= Karin Kloosterman =

Karin Kloosterman is a Canadian serial entrepreneur, biologist, journalist, environmental publisher, founder of Green Prophet, co-founder of Flux IoT, social entrepreneur and futurist.

==Biography==
Kloosterman was born in Canada to Dutch and Scottish immigrants.

She studied zoology at the University of Toronto, and is the founder and editor of the sustainable news site Green Prophet.

Kloosterman first worked at CABI finding natural alternatives to conventional pesticides. During that time and before she published several papers on tracking forest health using indicator species such as amphibians and the importance of old-growth forests for forest health. She left science because she said it didn't leave space for intuition and even though research institutions welcomed women the entire approach of biology was masculine and based on antiquated constructs that didn't leave room for intuition. She travelled to the Middle East and established the blog Green Prophet about environmental issues which affected Israel, having identified what she described as a "huge black hole" in reporting on such issues in the country. She then decided she didn't need to limit it to just Israel, and begun covering environmental issues throughout the Middle East.

Kloosterman is co-founder of the Internet of things company Flux IoT, based in New York City. She also organized Israel's first international cannabis technologies conference, CannaTech, in 2015 and founded Mars Farm Odyssey to create non-NASA approved solutions for farming in outer space.

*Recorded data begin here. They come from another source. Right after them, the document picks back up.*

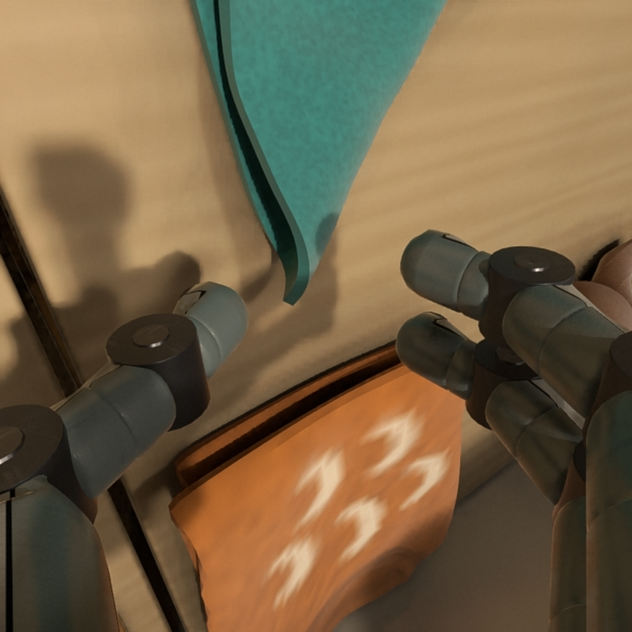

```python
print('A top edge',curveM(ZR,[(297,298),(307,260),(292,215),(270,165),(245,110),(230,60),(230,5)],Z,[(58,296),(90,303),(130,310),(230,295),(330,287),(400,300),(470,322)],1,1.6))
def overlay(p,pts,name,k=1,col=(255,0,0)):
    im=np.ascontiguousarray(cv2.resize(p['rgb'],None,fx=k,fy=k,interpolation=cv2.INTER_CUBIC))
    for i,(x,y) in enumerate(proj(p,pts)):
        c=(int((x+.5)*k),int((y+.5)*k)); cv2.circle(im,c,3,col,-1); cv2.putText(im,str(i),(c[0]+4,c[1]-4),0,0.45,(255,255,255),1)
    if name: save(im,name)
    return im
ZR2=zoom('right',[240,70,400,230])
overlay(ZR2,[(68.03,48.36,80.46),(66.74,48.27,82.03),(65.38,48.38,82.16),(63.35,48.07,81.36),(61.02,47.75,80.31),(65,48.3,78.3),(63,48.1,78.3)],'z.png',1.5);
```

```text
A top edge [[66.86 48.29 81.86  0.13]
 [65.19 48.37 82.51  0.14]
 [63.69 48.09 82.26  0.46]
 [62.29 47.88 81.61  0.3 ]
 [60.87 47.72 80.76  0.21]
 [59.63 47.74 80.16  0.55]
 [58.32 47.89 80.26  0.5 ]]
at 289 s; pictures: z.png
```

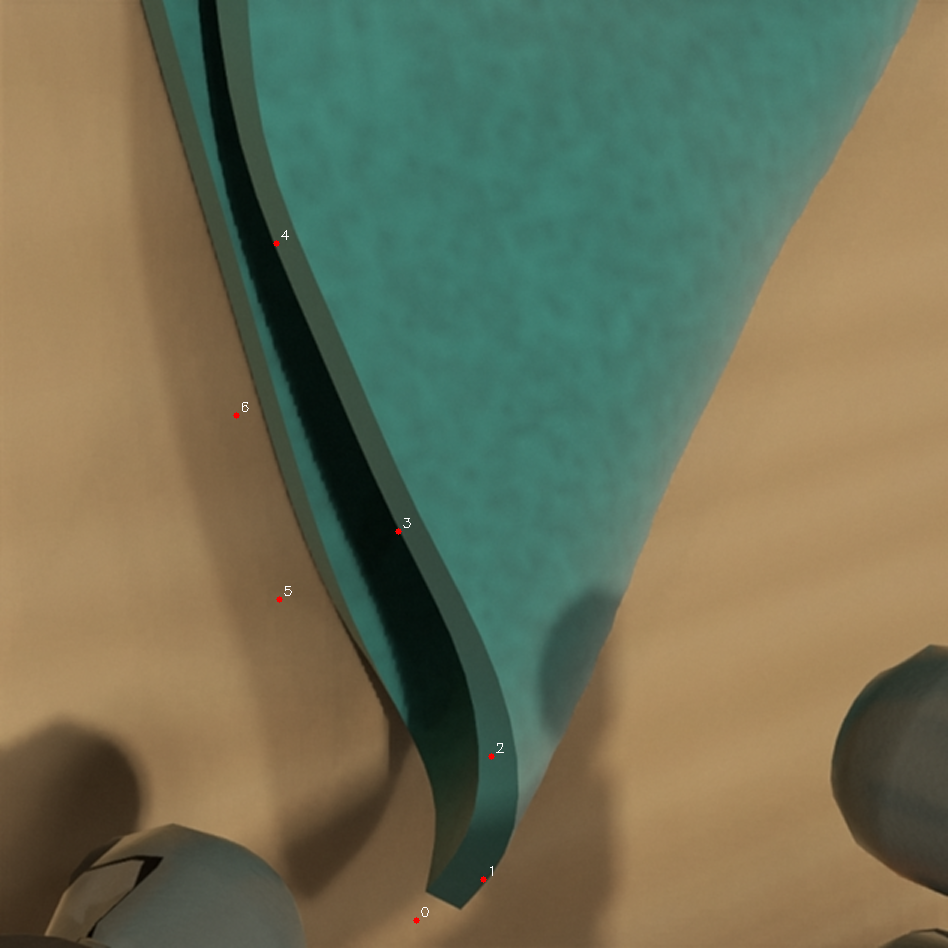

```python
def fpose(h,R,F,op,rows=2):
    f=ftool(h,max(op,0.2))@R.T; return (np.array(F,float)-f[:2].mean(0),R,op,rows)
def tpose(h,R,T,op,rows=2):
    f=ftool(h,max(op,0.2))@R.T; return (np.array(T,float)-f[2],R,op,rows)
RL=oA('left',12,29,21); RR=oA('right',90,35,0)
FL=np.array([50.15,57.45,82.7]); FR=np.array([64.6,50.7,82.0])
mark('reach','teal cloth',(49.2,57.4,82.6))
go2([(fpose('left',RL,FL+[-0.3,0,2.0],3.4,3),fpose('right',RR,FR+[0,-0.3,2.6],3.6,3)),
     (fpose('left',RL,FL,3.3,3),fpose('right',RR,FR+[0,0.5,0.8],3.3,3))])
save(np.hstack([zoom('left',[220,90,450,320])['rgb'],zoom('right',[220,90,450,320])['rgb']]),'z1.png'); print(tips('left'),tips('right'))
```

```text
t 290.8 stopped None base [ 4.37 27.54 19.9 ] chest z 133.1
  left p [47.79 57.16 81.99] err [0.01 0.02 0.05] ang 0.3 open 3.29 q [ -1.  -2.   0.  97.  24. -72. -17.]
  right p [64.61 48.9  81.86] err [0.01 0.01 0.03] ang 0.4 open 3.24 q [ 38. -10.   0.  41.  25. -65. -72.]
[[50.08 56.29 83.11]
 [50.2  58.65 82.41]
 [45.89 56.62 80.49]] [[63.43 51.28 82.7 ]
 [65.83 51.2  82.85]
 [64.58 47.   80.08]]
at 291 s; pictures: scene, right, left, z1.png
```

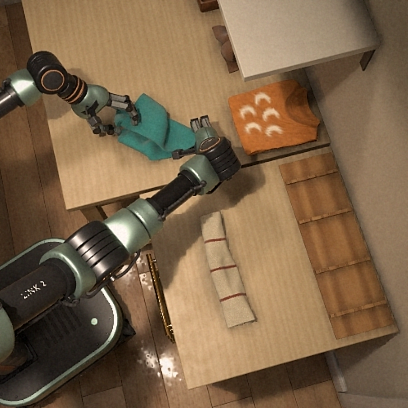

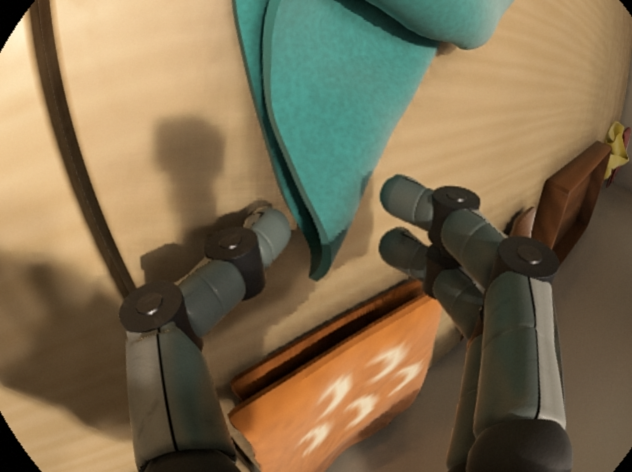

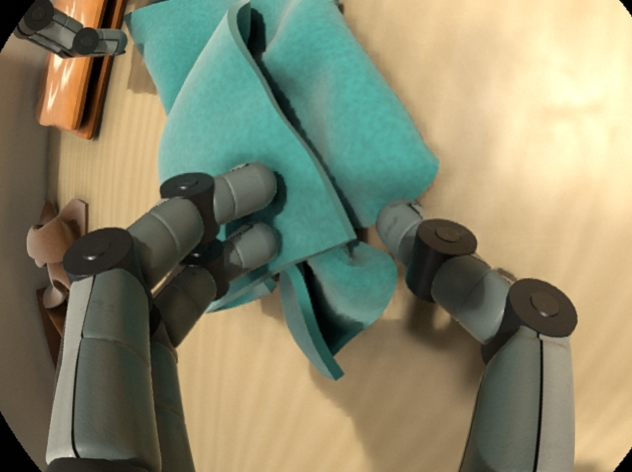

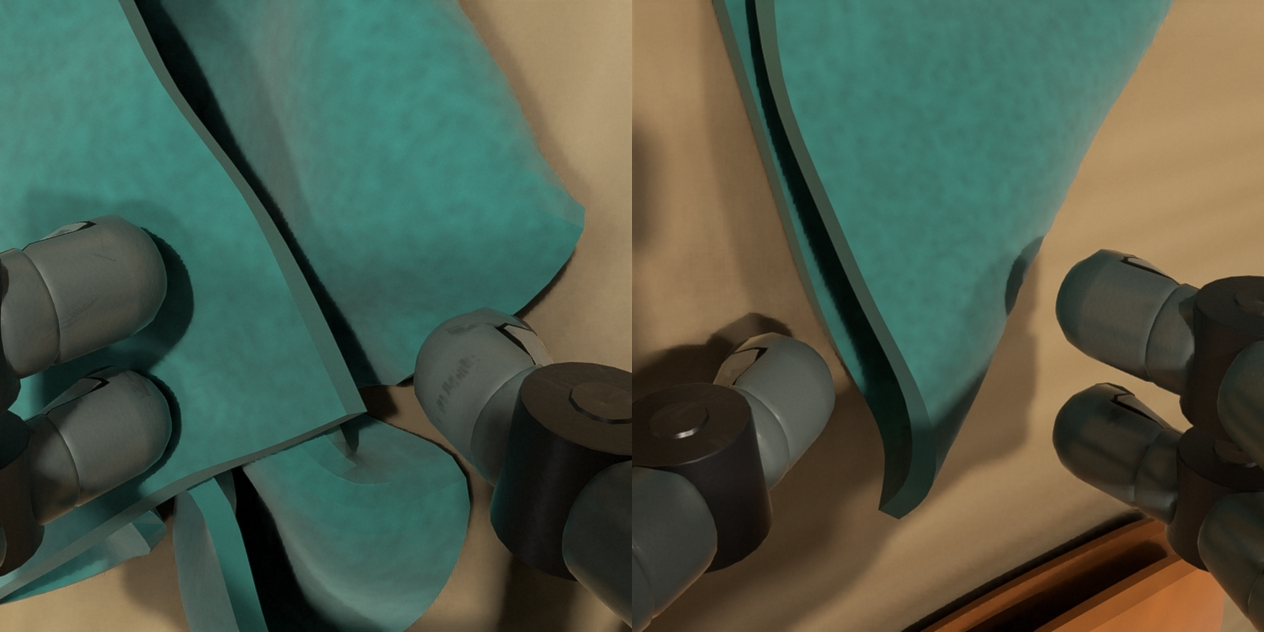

Flux IoT, developing a grow robot called Eddy, was hailed by Bloomberg News in 2017 as "likely to disrupt" the food system. In 2017, her alliance Mars Farm was featured in Fast Company. In 2019, Kloosterman was interviewed about her plan for a device that will grow cannabis on Mars.

She has written articles for publications such as Canada's National Post, Techcrunch, The Jerusalem Post, HuffPost, TreeHugger, and Pittsburgh Jewish Chronicle.

== Personal life ==
She lives in Jaffa, Israel, and is a convert to Judaism.